If I was truly misdiagnosed 9 years ago, I’m so incredibly frustrated. (to put it mildly) I took narcolepsy drugs for several years.. could there have been something else wrong? And, my former-Madison-doctor made a huge deal out of narcolepsy for the adoption paperwork, putting us behind a month… I think I’ve mentioned that before. But it was frustrating then, and even more frustrating now, if I didn’t even have narcolepsy.

Then again, if I wasn’t misdiagnosed 9 years ago… I’m even more frustrated, because that means I currently have narcolepsy, and could be getting appropriate treatment. And, it means one more doctor on my list who refuses to think outside the box. That should be a category when seeking new medical professionals: thinks outside the box? Yes or No…

I’m going to watch tonight’s CSI episode, then try and get my 8 hours.

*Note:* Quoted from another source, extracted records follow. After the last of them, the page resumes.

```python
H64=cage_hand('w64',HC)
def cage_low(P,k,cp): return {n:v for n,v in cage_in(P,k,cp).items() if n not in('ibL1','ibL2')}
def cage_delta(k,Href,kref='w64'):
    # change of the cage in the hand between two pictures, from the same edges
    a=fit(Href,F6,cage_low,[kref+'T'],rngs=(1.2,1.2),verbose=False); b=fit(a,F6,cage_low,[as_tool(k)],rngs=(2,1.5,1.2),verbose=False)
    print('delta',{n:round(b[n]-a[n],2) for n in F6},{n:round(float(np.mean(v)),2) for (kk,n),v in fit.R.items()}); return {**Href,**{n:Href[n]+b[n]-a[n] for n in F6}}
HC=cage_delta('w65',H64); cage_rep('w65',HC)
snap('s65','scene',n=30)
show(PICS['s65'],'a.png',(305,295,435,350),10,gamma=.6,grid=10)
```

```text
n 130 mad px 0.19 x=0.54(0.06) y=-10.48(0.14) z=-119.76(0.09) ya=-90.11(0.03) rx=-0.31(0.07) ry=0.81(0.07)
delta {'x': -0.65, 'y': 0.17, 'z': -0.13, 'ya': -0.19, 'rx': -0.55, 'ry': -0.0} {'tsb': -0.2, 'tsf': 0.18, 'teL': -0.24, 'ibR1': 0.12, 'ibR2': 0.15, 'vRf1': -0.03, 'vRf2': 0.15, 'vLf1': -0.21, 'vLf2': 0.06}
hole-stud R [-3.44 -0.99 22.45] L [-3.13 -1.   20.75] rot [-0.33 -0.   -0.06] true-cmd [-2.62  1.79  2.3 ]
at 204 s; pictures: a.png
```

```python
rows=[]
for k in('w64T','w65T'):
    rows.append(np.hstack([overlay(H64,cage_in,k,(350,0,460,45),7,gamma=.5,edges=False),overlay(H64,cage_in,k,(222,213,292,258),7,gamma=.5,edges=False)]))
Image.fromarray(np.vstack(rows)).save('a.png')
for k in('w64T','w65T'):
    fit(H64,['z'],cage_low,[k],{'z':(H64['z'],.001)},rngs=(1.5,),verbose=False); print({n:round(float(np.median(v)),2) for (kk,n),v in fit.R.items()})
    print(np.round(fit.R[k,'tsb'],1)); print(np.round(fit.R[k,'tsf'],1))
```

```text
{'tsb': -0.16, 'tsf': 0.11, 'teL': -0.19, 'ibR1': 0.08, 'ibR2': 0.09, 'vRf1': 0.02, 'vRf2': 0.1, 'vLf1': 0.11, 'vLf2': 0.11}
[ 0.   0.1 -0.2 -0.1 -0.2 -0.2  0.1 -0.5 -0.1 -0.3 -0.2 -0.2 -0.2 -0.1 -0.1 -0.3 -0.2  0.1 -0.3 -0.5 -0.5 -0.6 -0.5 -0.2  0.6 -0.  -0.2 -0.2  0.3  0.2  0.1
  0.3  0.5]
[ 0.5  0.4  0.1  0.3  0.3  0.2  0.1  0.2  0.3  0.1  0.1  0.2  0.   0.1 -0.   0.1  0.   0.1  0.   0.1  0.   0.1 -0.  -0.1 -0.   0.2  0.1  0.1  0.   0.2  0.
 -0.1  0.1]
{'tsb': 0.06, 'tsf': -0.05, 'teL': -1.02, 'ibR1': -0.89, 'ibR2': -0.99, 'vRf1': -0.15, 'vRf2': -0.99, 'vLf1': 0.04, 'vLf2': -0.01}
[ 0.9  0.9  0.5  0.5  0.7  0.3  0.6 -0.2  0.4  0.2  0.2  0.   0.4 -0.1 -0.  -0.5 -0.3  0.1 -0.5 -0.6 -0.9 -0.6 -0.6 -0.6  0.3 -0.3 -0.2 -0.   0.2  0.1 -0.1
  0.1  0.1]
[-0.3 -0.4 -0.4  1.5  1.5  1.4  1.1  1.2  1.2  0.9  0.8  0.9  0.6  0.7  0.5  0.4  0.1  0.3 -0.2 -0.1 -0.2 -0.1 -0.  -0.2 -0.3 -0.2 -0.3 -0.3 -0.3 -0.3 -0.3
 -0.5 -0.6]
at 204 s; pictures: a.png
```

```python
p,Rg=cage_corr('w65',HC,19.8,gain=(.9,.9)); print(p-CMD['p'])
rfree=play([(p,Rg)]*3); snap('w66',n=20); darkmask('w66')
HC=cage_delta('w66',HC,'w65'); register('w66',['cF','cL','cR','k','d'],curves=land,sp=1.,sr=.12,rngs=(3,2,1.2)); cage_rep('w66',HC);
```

Still Sleepy (and frustrated) in Madison…..





Ick, Movie, and the Cubs

2 04 2007

Ick. I’m sick today. It started yesterday, when I woke up from an afternoon nap with a runny nose, sore throat, and ear-ache. So today I didn’t go to work, cancelled my appointment, and am finally sitting up… for a few more minutes.

Last night I went to youth group at church, to see what goes on, etc. They were also watching The Passion of the Christ, directed by that wonderful man Mel Gibson. (sarcasm, in case you didn’t recognize it) A few years ago when the movie came out, I really didn’t want to see it. I still didn’t. But it wasn’t as bad as I thought it might be. Violent, yes. Quite violent. Unnecessarily so in some parts, I thought. But fairly good, despite Mel’s frequent poetic license usage.

Today is Opening Day for the Chicago Cubs.. at Cincinnati.. Go CUBS!!!! I have a little more hope this year, as Dusty was finally fired, and Lou Piniella has come on board. But so far, in the 6th Inning, things aren’t looking too good. Jim says it’s only the first game… Still, I shouldn’t admit this, because Cubs fans are always supposed to hope, right? But here I go.. I have about as much hope that the Cubs will do well this season as I do that we’ll have our daughter by the end of summer…. May I be proven wrong on both hopeless situations!

Ok, I’ve been sitting up about as long as I can. Time to go horizontal again.





the side effects

22 03 2007

of the nap study, which I didn’t notice until late last night…. if you look closely, you can see the rectangular red splotch on my left cheek. No I wasn’t paddled on my head. But I did have 14 electrodes hooked up to my head yesterday, and last night/this morning I had 6 of these red splotch marks! They’ve faded, fortunately, but I think it’s kind of funny, so took a picture.